ELSOUL LABO B.V. (Headquarters: Amsterdam, Netherlands, CEO: Fumitake Kawasaki) and Validators DAO are pleased to announce that ERPC's popular high-performance VPS lineup has been restocked in the three major regions of Frankfurt, Amsterdam, and New York.

High-performance VPS, which are easier to implement than bare-metal servers, are highly popular as a startup environment for Solana developers and are the most used product category on the ERPC platform. With the restock in major regions where inventory had been trending downwards, you can start using them immediately.

ERPC VPS: https://erpc.global/ja/vps/

Why ERPC's VPS is Fast on Solana

3 Structural Reasons Why General VPS is Slow on Solana "It should be fast because the server is in Frankfurt" or "Performance is not an issue because it's a major cloud provider"—this assumption is what distances you from the true performance on Solana.

There are three structural reasons why general VPS and cloud services are slow on Solana:

1. Performance Limitations

The incentive structure of data centers is focused on minimizing costs for power and network bandwidth, rather than maximizing customer performance. Increased customer performance does not directly increase the data center's revenue. Consequently, commercially available VPS are typically shipped with power-saving and performance-throttling features enabled. Dynamic power-saving control via CPU C-states, default CPU governor settings, and conservative network stack parameters—these factors accumulate, forming a ceiling that prevents the hardware from reaching its full potential.

2. Network Distance

What matters on Solana is not the name of the region, but the physical distance to the Solana validator network. Even if a server is located in Frankfurt, if there are multiple hops through the public internet between it and the data centers where Solana validators are concentrated, latency will significantly worsen. The virtualization layer and network abstraction of cloud vendors further exacerbate this distance. Even within the same "Frankfurt" region, the effective distance to the Solana network can vary by several times.

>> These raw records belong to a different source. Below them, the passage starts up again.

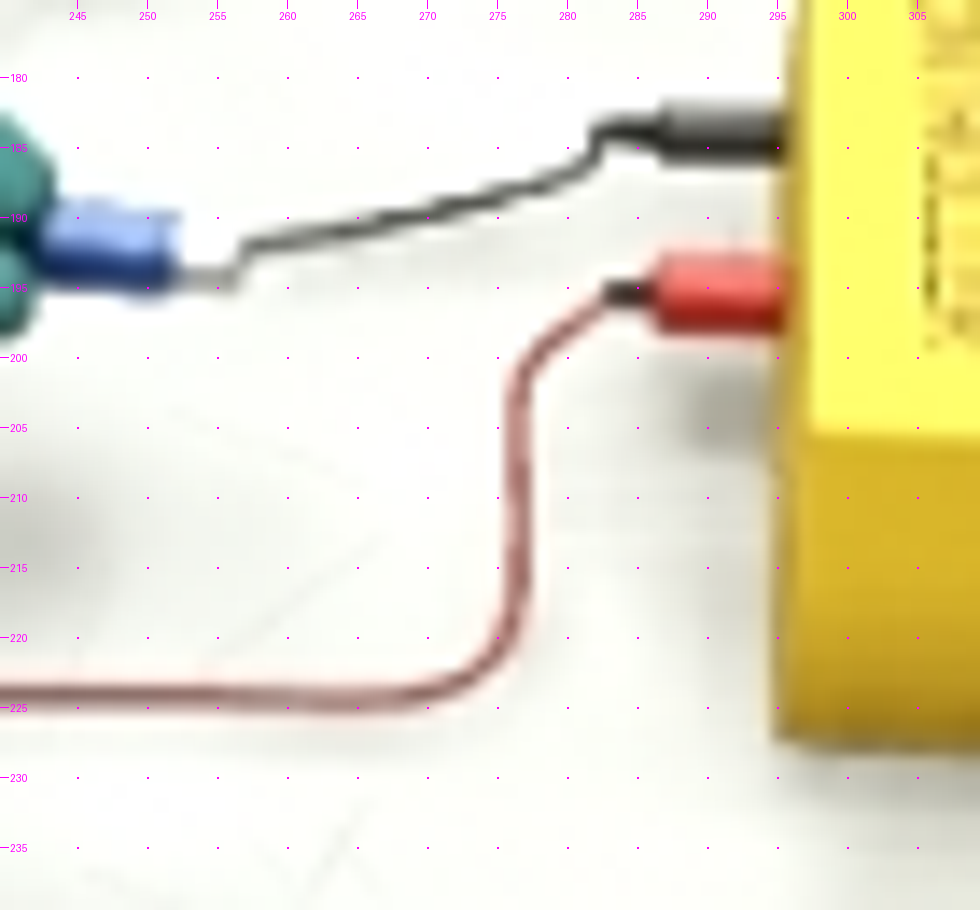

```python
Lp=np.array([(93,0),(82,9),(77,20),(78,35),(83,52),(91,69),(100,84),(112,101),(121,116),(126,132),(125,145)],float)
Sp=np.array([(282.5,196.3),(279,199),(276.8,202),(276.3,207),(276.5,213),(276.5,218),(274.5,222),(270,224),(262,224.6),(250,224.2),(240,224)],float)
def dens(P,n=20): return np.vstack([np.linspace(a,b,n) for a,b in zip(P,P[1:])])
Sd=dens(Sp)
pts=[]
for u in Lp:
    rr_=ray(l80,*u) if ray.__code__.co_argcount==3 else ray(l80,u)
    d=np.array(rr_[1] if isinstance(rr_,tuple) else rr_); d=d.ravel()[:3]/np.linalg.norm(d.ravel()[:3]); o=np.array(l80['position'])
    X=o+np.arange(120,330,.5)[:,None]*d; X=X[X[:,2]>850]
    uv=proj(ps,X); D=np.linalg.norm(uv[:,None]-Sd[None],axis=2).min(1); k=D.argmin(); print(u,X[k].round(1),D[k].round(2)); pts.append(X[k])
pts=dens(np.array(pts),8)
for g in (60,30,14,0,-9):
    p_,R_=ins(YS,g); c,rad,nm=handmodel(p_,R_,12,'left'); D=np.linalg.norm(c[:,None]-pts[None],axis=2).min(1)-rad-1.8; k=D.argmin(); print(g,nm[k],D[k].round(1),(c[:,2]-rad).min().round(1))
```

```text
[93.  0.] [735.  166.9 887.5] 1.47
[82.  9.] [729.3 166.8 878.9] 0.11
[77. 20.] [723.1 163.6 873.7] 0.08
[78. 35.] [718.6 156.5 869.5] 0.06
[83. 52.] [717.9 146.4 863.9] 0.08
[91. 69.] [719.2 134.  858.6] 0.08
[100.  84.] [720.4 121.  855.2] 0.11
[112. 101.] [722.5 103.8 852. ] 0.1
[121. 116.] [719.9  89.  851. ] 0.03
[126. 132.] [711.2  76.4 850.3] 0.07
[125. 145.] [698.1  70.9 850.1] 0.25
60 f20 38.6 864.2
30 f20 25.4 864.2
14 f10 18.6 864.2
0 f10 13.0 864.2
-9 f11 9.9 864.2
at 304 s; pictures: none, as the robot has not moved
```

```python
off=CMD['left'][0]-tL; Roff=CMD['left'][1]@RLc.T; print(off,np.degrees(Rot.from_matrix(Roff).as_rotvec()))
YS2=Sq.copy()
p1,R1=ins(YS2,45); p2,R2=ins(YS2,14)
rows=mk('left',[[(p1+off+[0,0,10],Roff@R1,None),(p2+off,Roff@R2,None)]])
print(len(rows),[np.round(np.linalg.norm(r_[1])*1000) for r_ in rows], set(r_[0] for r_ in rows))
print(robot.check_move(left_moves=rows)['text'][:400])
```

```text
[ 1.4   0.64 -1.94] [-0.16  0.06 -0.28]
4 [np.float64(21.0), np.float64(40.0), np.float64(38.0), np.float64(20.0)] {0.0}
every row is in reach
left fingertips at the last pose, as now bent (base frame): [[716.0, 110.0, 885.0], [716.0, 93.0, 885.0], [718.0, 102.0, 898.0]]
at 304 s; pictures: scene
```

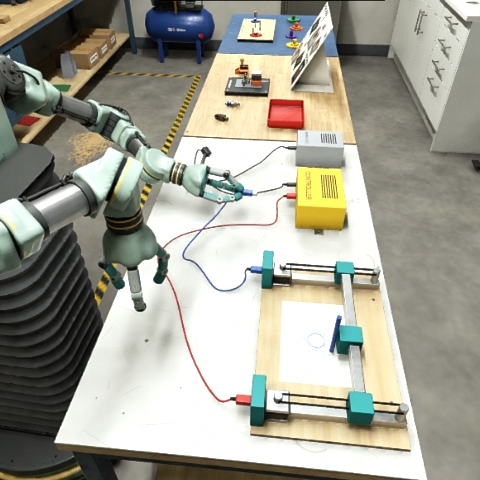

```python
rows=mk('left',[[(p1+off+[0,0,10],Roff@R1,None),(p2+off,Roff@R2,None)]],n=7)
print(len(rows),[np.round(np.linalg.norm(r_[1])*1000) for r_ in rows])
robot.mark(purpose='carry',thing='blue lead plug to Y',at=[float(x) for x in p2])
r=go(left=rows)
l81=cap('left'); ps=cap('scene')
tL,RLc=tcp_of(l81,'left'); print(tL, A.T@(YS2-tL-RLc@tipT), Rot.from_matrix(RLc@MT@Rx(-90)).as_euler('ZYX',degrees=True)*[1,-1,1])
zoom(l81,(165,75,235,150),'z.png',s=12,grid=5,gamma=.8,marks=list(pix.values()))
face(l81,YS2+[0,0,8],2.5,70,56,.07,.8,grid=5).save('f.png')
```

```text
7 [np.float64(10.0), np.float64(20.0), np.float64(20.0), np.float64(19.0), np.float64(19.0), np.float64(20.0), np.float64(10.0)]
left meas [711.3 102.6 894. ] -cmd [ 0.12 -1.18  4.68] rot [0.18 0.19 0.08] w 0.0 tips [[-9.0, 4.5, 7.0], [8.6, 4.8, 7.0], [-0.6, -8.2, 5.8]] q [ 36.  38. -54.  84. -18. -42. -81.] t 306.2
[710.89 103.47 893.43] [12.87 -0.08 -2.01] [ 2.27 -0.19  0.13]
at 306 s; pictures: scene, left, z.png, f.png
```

3. Product Design — Redundancy for General Purpose Use

General-purpose VPS adopt a product design that prioritizes data integrity in case of failure. Disk redundancy, mirroring, and replication are effective for data preservation, but the more resources are allocated to redundancy, the fewer resources are available for application processing, leading to increased latency. For Solana's high-frequency processing, where every millisecond counts, this general-purpose design directly impacts performance.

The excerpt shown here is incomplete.